Matthew Dickerson, Following Gandalf (Brazos, 2003)
In the cult classic film, Strange Brew, Bob Mackenzie (played by Rick Moranis) finds himself trapped in a vat of beer. He laments, "I used to think that drowning in beer would be heaven, but this really sucks." Likewise, those of us who have enjoyed the works of Tolkien for years would have similarly said half a decade ago that not being able to keep up with new books on Tolkien would be a heavenly situation, but now that we're there, it really does suck. Many of the books being published consist of half-baked ideas (when they are baked at all) and seem to exist mostly to capitalize on the popularity of The Lord of the Rings to sell units for the publisher.
Yes, I'm become callous and cynical when an editor approaches me with a new Tolkien-related book to review. What used to be a moment of excitement is now a moment of dread. "Oh, no. Not another Tolkien study that reads like a freshman term-paper failure."
I am, thus, very, very happy to announce that Matthew Dickerson's Following Gandalf: Epic Battles and Moral Victories in the Lord of the Rings is one of the best Tolkien-studies books to be published in recent years. The title can be misleading, however, if (like me) you think it sounds a little too reminiscent of Walking in Frodo's Footsteps, which turned out to be much like Tolkien's Virtues and Finding God in the Lord of the Rings, viz., a book that used the Tolkien's text for the author's ends rather than submitted to Tolkien's text to plumb its depths for riches. No, Dickerson's book merely has an unfortunate title, but if you can get beyond the title, you'll find a wonderfully rich analysis of the true battles of The Lord of the Rings: not the physical battles of the recent films, but the internal, spiritual, moral battles of the main characters.
Because of the influence of Peter Jackson's films, however, Dickerson spends the first chapter of his book showing how The Lord of the Rings does not glorify battle, but actually does quite the opposite, and instead shows how battles are a necessary evil in times of great moral conflict. With this simple (but not simplistic) analysis, Dickerson effectively shifts the topic of discussion from a politically correct diatribe against Tolkien the 'war glorifier' to Tolkien the veteran with subtle nuances. Dickerson redeems the conversation from the simplistic politically correct discussion of war=bad and peace=non-violence, to the more complex discussion of how the individual is affected by the moral turpitude of war. Thus, does Dickerson set the stage for his further analysis of the true victories found within The Lord of the Rings: the moral victories of those who find themselves caught up in the great War of the Ring.
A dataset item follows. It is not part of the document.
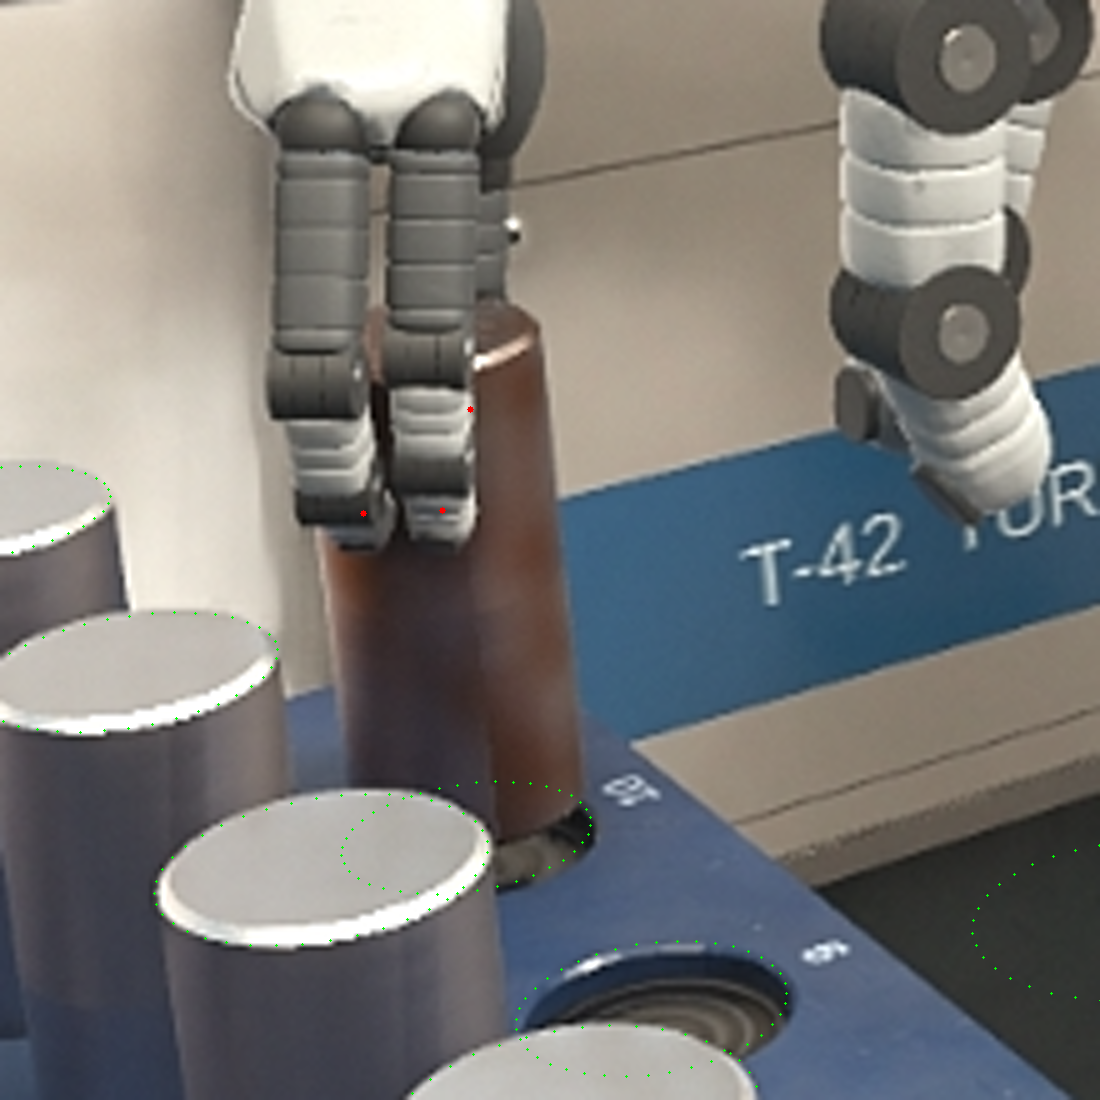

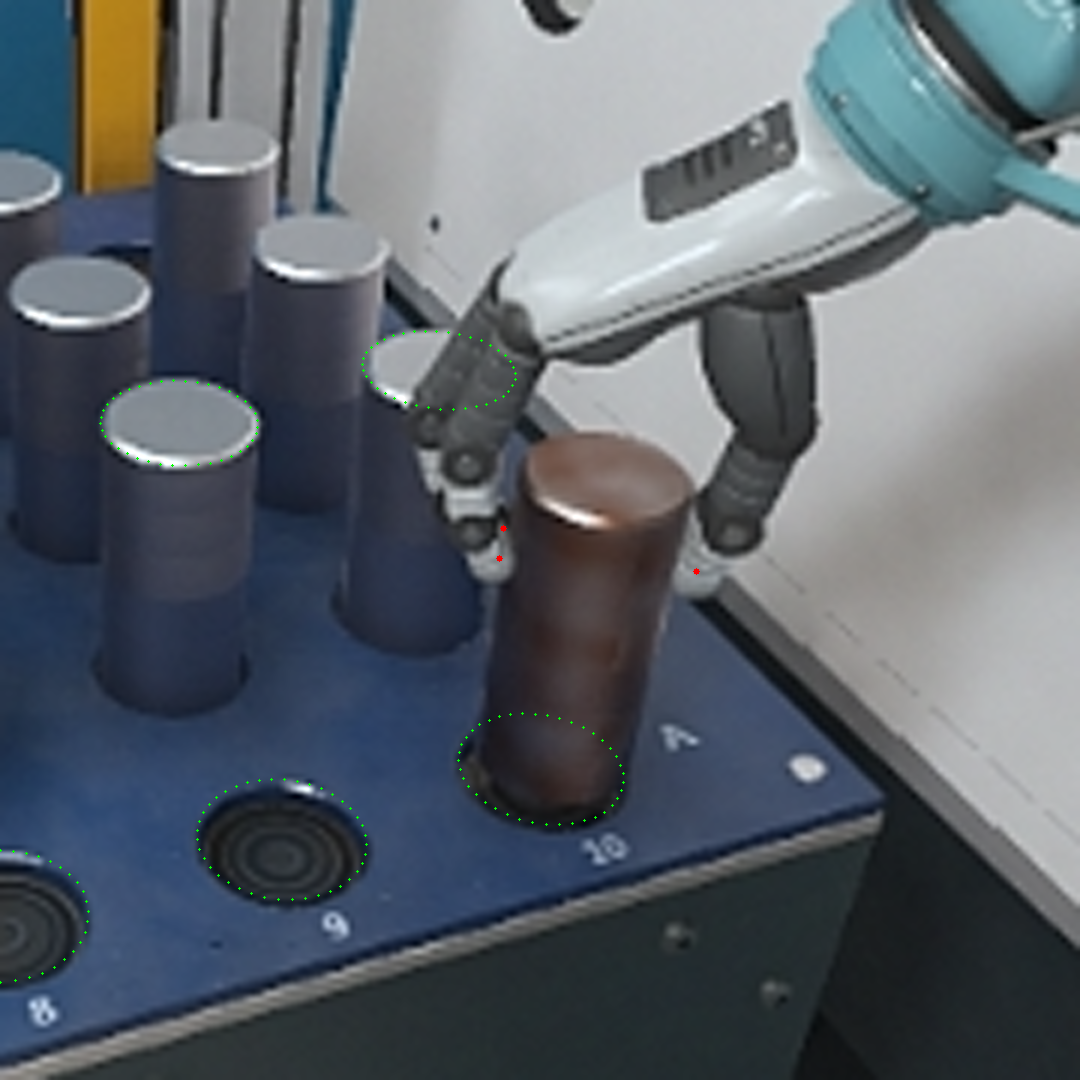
Dickerson's next move to strengthen his thesis is a discussion of the Wise within Middle-earth. He shows show Tolkien establishes that true power lies not in military strength but rather in moral wisdom. The prime examples of this are the wizards Saruman and Gandalf. Saruman seeks power in military strength and ends up a pathetic old man at the conclusion of the war, while Gandalf, who never seeks military strength, but rather moral strength, ends up being the true victor.
Central to Dickerson's argument is the issue of human agency. In many discussions of war the individual soldier is often pictured as a mere tool of the generals. Too often do we hear a refrain similar to 'I did just what I was told' (especially in some of the stories coming out of the current war efforts). Dickerson deftly shows how, for Tolkien, that is never an excuse: the individual always has a choice in how to act morally, for the true battle goes on not in how armies are arranged on the battlefield, but in the heart of each and every person arrayed on the battlefield. Aleksandr Solzhenitsyn once commented that the line between good and evil cuts through every human heart, and Dickerson rightly shows Tolkien as being a part of that tradition of thought.
It is in this very discussion of human agency that Dickerson shows how he is submitting to the text, rather than making the text submit to him. The whole discussion of human agency is a difficult one if one begins from a point of view of a sovereign deity. There are few moral issues more divisive than the discussion of just such a relationship. Tolkien took the middle road and in his Middle-earth there is both a sovereign deity as well as human agency. Dickerson does not attempt to reconcile and work out Tolkien's view, but rather presents it for what it is and instead show how such a view works to strengthen the moral message of the book. In the hands of a polemicist, this issue of human agency in Tolkien can become whatever the author wants, but Dickerson instead allows Tolkien to speak for himself and shows that whichever stand the reader takes, one must take Tolkien's stand to understand The Lord of the Rings.
In short, Following Gandalf is a book definitely worth reading. Even if you are not a die-hard Tolkien fanatic, it's still a great example of what good literary criticism should do: it makes the reader want to return to the original text and pore over it yet again and again to find those things missed in earlier readings.